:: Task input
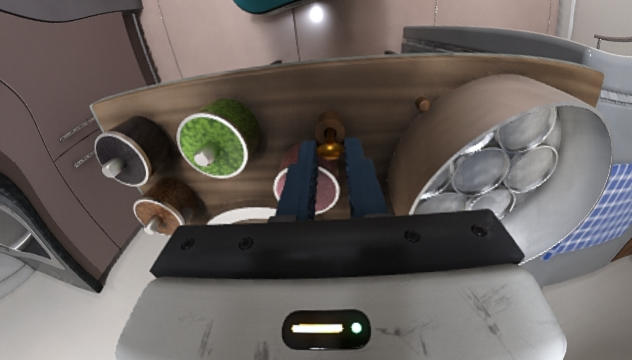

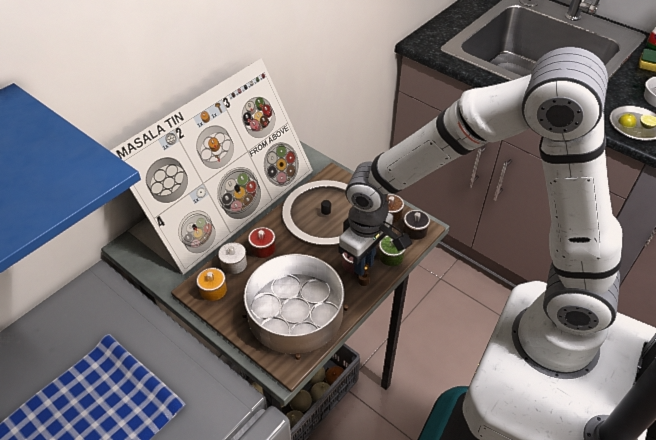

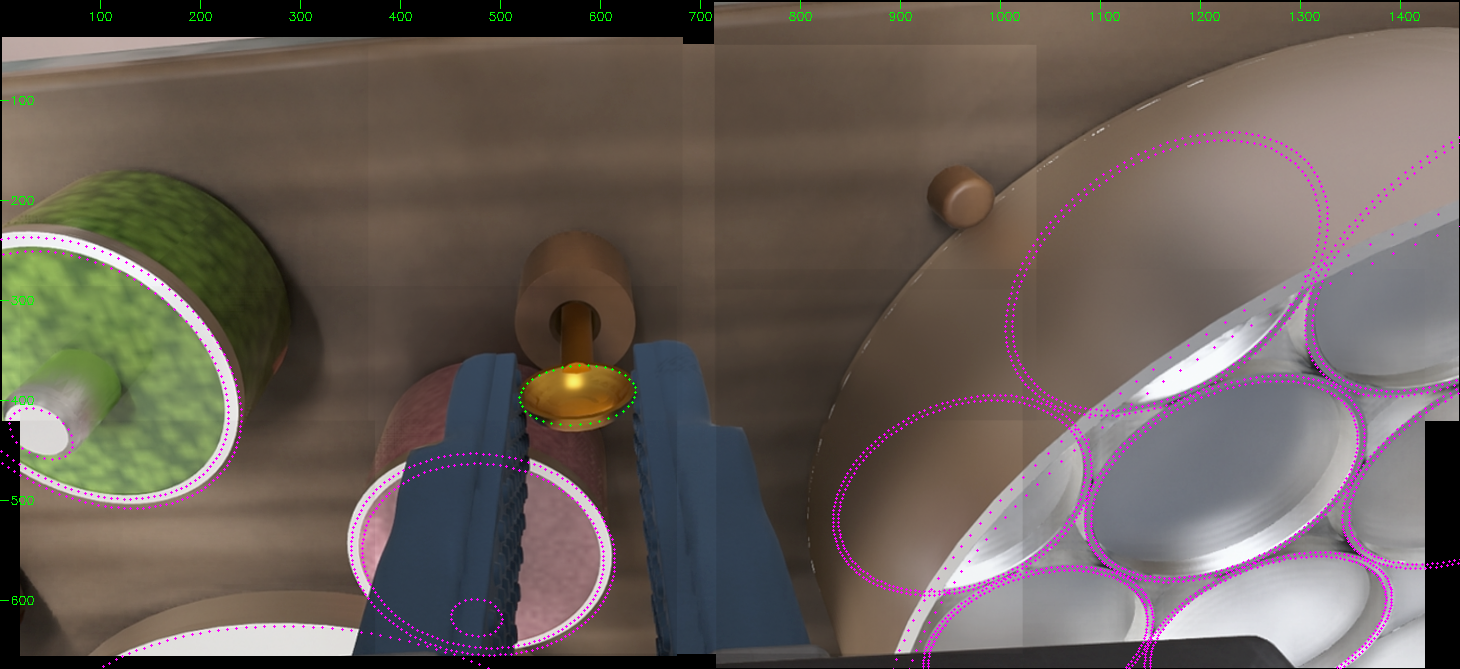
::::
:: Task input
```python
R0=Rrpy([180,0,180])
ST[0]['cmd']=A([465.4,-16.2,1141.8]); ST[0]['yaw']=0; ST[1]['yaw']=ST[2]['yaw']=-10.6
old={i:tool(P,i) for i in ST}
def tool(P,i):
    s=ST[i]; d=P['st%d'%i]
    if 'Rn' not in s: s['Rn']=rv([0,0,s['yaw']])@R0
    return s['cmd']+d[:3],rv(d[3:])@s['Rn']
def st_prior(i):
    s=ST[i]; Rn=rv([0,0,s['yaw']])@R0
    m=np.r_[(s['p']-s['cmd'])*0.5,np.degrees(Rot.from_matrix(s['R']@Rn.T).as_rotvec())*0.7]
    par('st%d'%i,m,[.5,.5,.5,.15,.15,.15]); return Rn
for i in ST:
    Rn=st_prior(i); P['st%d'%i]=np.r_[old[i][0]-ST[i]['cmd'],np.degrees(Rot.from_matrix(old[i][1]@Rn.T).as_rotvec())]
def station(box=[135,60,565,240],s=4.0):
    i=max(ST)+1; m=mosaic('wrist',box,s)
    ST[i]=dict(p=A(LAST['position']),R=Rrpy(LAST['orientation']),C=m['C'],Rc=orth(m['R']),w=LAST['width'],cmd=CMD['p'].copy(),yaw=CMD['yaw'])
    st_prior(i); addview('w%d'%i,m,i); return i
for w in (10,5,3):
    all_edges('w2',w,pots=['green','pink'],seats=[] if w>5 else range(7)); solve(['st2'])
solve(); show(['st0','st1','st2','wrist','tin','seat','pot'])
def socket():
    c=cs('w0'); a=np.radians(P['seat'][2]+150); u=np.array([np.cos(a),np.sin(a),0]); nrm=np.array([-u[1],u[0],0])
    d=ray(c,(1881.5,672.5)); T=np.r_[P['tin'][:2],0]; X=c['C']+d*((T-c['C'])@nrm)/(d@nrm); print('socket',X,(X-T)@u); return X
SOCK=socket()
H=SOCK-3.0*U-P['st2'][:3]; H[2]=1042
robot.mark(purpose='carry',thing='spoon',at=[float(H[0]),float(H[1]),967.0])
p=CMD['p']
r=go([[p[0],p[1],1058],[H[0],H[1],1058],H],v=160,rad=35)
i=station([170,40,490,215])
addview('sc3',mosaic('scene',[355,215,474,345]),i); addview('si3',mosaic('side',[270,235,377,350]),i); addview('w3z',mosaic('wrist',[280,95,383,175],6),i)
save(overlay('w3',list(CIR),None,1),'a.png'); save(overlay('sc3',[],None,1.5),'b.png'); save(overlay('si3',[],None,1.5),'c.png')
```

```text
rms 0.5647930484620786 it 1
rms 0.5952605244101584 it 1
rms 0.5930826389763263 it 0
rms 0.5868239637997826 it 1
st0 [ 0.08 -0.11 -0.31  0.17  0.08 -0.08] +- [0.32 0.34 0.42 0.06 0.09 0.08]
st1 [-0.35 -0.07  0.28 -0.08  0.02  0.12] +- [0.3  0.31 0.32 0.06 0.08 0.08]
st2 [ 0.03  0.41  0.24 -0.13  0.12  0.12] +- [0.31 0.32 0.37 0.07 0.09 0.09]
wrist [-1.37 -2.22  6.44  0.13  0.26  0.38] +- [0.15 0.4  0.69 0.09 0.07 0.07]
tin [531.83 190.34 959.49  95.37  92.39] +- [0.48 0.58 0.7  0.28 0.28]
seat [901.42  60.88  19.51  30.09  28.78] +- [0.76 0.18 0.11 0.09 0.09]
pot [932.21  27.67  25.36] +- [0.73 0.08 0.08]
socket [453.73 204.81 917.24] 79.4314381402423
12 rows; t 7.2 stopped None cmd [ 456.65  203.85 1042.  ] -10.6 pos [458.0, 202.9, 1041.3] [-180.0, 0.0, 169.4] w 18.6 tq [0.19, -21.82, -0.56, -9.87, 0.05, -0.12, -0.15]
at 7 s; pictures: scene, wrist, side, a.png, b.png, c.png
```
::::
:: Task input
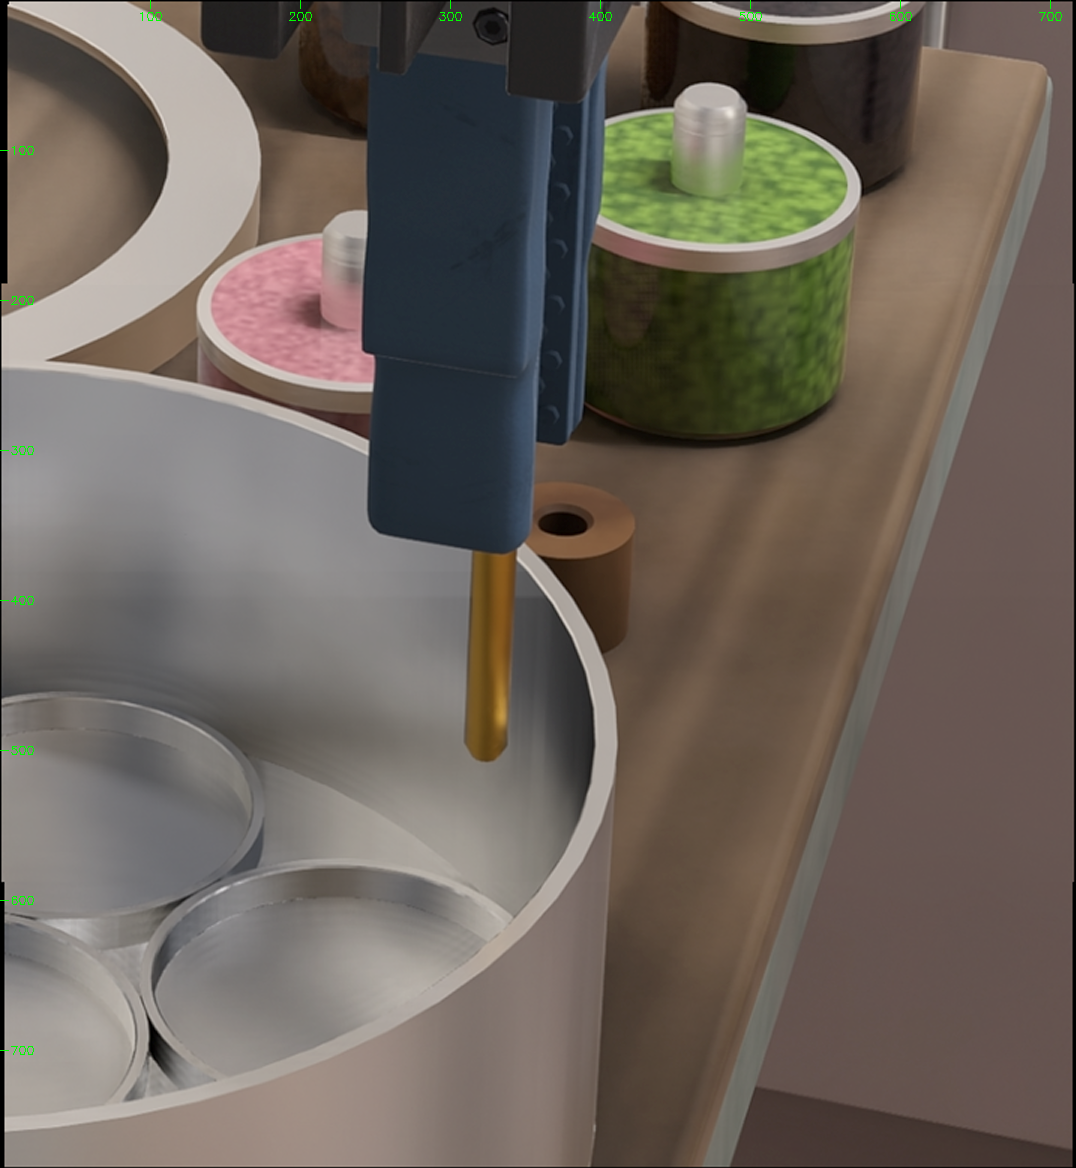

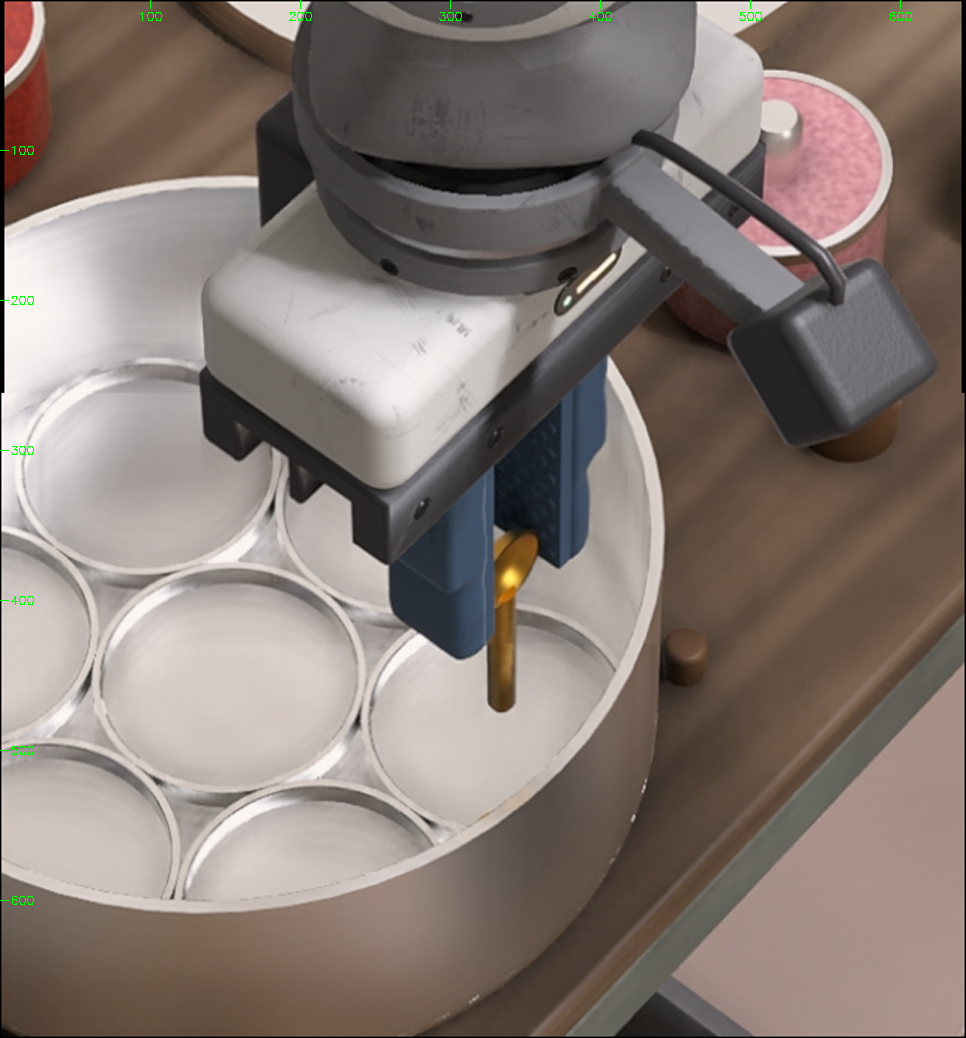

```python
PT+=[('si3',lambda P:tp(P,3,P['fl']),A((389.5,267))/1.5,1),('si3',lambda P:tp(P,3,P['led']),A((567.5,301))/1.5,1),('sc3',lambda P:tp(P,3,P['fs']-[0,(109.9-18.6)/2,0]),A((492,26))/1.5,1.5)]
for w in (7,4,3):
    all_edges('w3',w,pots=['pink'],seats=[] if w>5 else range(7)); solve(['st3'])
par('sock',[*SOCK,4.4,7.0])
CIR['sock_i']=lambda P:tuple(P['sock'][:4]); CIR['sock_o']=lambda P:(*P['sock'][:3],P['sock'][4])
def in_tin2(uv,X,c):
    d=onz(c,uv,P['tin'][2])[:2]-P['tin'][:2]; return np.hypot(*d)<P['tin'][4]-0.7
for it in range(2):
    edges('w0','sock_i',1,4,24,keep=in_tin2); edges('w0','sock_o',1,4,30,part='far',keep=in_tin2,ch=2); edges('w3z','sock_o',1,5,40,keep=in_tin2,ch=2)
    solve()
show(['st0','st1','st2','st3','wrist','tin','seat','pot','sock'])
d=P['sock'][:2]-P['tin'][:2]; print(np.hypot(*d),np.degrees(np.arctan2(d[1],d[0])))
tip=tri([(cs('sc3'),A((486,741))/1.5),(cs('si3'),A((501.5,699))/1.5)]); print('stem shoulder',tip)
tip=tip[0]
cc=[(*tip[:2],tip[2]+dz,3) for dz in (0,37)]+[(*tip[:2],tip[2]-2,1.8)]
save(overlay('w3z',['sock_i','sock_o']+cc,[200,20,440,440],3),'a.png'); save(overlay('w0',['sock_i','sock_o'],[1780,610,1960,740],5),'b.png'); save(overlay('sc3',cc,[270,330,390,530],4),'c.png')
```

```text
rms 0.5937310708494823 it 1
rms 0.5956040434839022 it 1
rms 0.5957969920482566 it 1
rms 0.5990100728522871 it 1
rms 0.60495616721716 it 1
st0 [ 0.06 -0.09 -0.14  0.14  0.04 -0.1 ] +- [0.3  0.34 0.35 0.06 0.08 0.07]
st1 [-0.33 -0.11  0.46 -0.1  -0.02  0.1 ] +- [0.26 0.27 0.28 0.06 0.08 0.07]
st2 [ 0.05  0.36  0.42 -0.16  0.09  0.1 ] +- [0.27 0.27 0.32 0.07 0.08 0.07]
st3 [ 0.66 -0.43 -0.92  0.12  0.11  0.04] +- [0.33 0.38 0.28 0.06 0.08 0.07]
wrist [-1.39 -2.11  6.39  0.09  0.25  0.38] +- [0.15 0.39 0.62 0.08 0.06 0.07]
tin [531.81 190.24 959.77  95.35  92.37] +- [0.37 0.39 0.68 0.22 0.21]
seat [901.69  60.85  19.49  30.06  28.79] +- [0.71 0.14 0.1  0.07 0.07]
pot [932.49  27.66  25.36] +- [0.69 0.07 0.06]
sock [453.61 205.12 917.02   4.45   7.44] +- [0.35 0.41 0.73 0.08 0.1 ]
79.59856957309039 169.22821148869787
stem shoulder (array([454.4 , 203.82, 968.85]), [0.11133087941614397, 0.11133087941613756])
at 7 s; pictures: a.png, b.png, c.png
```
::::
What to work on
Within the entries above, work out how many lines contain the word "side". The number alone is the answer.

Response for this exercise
2